Pierre Bordage : Tout sur le zéro
18/05/2020
Pierre Bordage, né en 1955 en Vendée, est un auteur de science-fiction qui a signé le renouveau de la science-fiction française des années 1990, genre qui était alors dominé par les auteurs anglophones. Au fil de ses publications, l’écrivain acquiert la notoriété et une reconnaissance parmi les meilleurs romanciers populaires français. Auteur d'une quarantaine d'ouvrages ainsi que de nouvelles, publiés chez différents éditeurs et de différents genres (Fantasy historique, Science Fantasy, polar, etc.), il a aussi conçu des novélisations et réalisé quelques scénarios pour le cinéma, pour ensuite s'essayer à l'adaptation théâtrale, ainsi qu'à celle de sa propre œuvre en bande dessinée. Tout sur le zéro, un roman de 2017, ne s’inscrit dans aucun des cycles de son œuvre et n’a rien à voir avec la science-fiction.
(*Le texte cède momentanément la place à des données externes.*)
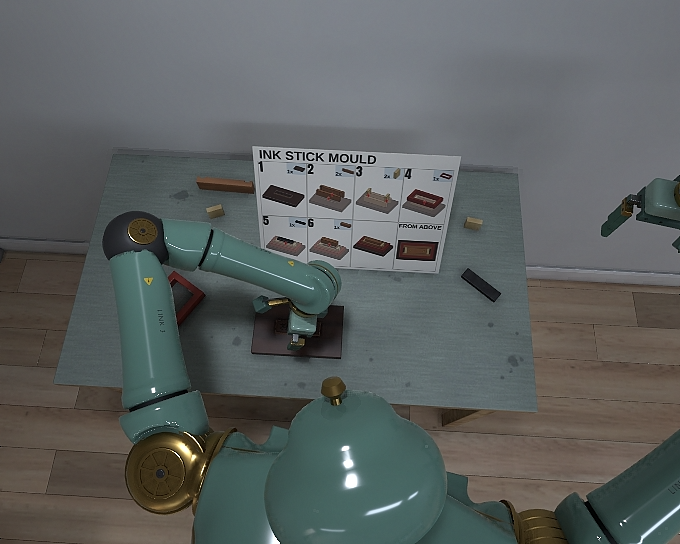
Le livre se déroule à Château-l’Envieux, petite station thermale du Lot-et-Garonne, et plus précisément dans son casino qui attire les curistes et tout une faune pittoresque d’habitués, de toutes les catégories sociales. Nous ferons ainsi connaissance avec Paul, un peintre assez connu atteint des premiers symptômes de la maladie de Charcot, de son ami Blaise, veuf depuis trois ans, d’Eloïse, dont la vie familiale se délite ou encore de Charlène. Autour de ce quatuor provincial, d’autres figures, des seconds rôles, comme Isabelle la directrice du casino…
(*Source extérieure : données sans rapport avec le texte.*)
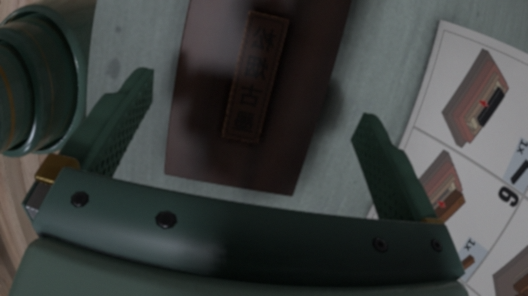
Le roman prend largement son temps pour nous dépeindre le milieu du jeu, ces casinos où les gains ne couvrent pas les dépenses, les billets qui sortent des poches à l’insu de votre plein gré conduisant aux fins de mois difficiles, les petits mensonges et les gros vis-à-vis du conjoint ou de ceux qui ne connaissent pas votre vice. L’écrivain nous peint les motivations profondes de ces joueurs impénitents, véritables toxicos, certes il y a le gain espéré, mais plus encore, le jeu leur permet d’oublier leurs vrais problèmes personnels, « une bulle vertigineuse qui les plonge dans un état second. »
Les décors de ce monde à part bien plantés, on en vient à la romance ( ?), les habitués vont se rapprocher très lentement, Paul et Charlène, Blaise et Eloïse. L’ennui discret de la première partie se mue en récit proche des lectures pour midinettes : passages émouvants quand les couples en devenir confrontent leurs désirs et leur morale, passages nunuches quand la timidité et l’hésitation les bloquent, et passages carrément torrides quand les barrages s’écroulent.
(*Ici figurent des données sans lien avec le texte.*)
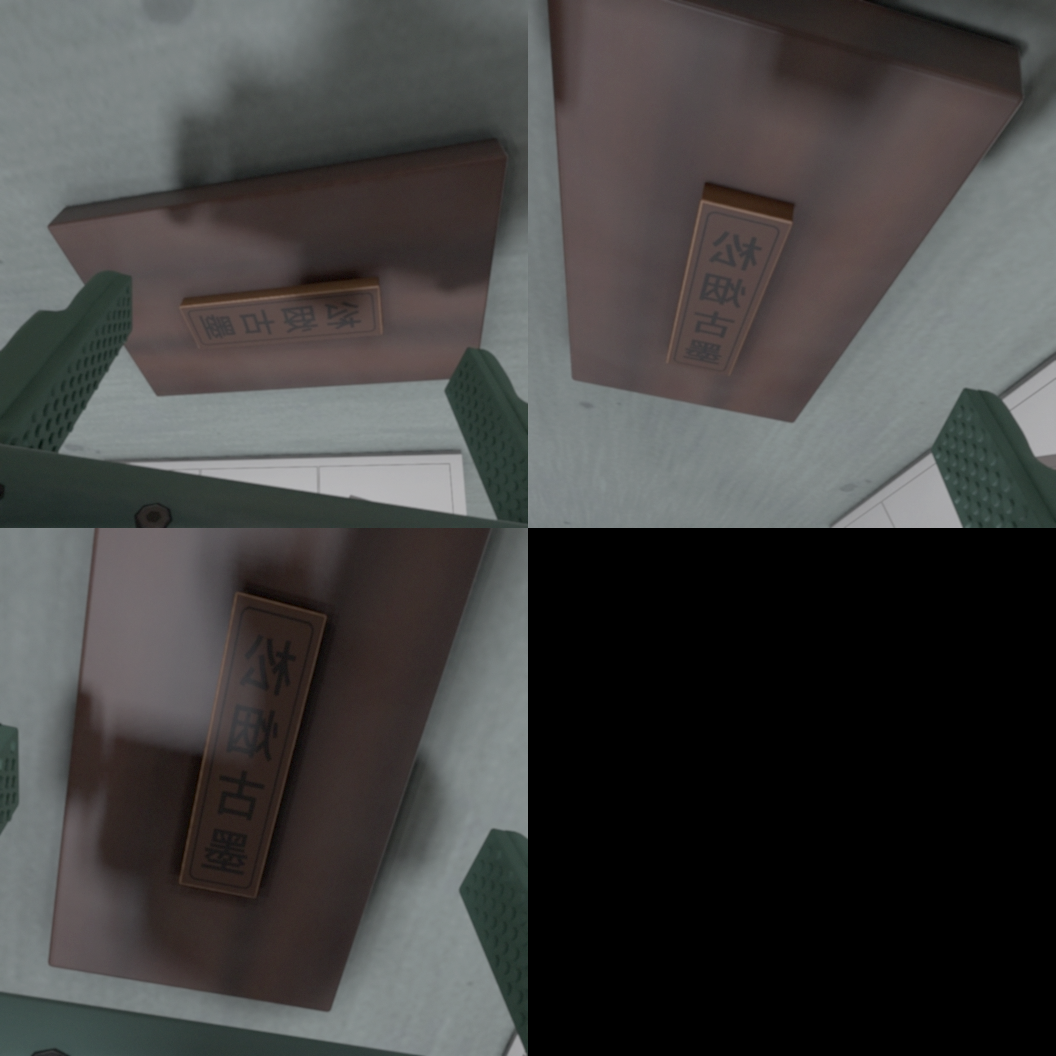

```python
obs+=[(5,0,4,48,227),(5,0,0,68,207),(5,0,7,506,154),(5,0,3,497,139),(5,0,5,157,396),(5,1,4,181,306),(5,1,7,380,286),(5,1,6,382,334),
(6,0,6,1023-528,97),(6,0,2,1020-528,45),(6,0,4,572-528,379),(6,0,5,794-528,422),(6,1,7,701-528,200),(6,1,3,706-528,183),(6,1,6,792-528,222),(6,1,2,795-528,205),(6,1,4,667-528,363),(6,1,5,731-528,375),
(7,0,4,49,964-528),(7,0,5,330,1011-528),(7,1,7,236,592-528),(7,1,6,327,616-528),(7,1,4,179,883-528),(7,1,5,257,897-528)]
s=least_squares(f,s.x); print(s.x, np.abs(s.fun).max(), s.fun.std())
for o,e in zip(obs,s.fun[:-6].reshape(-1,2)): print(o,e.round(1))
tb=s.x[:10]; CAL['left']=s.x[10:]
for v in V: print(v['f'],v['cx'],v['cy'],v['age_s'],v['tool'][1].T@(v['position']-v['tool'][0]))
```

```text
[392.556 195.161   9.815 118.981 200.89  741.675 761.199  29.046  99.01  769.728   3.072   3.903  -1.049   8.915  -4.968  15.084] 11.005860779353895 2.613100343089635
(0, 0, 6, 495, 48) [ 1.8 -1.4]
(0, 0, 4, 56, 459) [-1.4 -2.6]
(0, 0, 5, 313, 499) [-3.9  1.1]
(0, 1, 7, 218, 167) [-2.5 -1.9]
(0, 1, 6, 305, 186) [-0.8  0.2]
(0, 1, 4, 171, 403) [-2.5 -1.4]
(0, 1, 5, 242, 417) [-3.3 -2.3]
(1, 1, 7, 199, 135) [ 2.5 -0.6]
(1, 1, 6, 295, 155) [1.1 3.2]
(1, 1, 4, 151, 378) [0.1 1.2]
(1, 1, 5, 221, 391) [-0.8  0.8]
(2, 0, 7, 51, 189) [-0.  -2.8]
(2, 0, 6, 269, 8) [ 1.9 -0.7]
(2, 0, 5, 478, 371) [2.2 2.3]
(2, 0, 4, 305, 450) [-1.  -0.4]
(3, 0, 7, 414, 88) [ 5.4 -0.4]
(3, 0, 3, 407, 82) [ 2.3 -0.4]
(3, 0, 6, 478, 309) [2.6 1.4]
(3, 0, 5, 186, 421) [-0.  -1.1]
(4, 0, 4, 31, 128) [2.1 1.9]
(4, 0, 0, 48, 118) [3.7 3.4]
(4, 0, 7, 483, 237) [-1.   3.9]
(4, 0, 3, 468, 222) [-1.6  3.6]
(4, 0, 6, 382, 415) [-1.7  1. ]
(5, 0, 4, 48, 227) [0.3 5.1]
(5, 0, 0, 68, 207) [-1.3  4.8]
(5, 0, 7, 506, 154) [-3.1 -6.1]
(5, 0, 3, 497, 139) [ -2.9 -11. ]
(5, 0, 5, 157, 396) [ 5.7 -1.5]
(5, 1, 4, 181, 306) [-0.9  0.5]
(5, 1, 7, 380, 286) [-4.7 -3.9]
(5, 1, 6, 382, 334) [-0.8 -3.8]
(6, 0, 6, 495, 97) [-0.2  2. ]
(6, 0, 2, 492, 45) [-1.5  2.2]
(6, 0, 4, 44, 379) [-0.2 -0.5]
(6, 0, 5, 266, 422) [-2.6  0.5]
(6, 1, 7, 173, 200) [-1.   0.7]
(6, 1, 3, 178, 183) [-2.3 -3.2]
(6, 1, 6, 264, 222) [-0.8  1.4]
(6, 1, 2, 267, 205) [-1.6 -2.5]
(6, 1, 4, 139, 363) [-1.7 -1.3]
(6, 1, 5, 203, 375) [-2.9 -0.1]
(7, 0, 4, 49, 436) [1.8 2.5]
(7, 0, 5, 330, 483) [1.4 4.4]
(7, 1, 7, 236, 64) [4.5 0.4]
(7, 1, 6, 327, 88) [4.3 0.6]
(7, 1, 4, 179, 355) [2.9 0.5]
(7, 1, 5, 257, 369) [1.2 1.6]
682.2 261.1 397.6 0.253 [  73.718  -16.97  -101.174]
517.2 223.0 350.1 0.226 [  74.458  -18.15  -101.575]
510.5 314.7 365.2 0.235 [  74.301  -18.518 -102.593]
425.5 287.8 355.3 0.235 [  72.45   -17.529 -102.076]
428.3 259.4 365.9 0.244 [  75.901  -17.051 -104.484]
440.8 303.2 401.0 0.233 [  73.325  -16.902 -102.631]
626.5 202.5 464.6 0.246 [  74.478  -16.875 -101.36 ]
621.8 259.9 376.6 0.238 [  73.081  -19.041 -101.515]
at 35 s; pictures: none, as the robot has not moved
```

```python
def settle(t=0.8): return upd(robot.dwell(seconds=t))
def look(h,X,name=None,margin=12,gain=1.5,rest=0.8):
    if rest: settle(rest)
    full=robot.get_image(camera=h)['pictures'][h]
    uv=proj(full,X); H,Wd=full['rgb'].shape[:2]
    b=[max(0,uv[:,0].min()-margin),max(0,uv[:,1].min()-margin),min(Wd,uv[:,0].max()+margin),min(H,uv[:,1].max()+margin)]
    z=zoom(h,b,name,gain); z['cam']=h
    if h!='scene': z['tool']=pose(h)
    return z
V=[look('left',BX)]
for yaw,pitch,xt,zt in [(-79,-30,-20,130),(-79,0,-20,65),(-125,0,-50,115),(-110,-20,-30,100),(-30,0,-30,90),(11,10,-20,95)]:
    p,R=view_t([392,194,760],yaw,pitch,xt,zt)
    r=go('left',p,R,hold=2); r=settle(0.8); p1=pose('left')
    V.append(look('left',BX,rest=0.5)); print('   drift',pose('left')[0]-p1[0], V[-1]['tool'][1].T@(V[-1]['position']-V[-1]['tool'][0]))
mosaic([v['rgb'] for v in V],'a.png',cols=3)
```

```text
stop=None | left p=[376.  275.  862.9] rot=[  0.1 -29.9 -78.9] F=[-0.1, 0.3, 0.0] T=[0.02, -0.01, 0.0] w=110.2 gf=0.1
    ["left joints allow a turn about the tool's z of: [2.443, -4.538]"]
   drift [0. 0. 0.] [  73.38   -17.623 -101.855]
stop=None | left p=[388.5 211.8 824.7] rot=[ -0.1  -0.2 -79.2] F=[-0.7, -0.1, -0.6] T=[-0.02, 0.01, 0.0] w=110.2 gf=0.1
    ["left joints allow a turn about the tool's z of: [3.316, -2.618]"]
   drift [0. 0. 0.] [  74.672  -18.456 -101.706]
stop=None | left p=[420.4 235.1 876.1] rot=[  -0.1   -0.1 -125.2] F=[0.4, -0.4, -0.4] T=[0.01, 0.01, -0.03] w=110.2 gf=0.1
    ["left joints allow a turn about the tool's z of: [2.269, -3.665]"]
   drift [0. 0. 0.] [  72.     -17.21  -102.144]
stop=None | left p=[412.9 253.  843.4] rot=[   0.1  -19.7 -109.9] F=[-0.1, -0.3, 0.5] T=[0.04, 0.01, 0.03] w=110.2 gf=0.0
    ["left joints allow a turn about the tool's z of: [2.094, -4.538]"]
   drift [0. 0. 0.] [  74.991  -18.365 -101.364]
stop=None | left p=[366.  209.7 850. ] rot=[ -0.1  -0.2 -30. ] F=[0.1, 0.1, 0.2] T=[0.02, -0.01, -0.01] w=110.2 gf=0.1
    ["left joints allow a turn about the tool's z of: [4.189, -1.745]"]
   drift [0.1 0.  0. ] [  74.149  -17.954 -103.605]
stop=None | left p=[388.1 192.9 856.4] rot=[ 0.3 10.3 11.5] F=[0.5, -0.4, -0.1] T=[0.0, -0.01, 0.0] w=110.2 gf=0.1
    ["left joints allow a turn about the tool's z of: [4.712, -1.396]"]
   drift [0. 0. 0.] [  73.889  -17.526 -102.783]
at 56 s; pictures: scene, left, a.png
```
Honnêtement, j’ai trouvé cela très quelconque et seul le format court du roman m’a poussé jusqu’au bout. Je me dois de préciser que le monde du jeu d’argent m’est totalement étranger, d’autres s’y reconnaitront peut-être et y trouveront intérêt ? Sinon l’écriture offre un petit supplément positif, de très nombreux chapitres ne sont constitués que d’une seule phrase ! Au début du roman, l’addiction au jeu et ce style créent une sensation d’étouffement pour le lecteur, un manque d’air. Mais on s’y habitue rapidement.
Une version inattendue des jeux de l’amour et du hasard ?
« … il tend cent euros à sa charmante voisine, qui les accepte avec un sourire reconnaissant, Edouard s’entend alors dire, comme dans un cauchemar : vous n’en auriez pas un peu pour moi ? pareil à l’un de ces horribles mendiants qu’il a chassés du trottoir devant la pharmacie, son vis-à-vis lève vers lui un regard surpris, légèrement réprobateur, finit par extraire deux billets de la liasse et les lui jette par-dessus la roulette comme des os à un chien, Edouard les ramasse avec une rapacité qui l’épouvante, bredouille un merci en se rasseyant sur son siège, toute honte bue, il n’est plus rien désormais qu’un joueur prêt à tout pour rassasier son vice, un homme nu, désespéré, une bâtisse délabrée ouverte à tous vents. »
2 commentaires
donc, merci de l'avoir présenté mais je évidemment je le laisse passer.
Vous ne ratez rien d'important. Je crois savoir que ce livre n'a pas eu un grand succès.... mais il diffère beaucoup du reste de l'oeuvre de cet écrivain.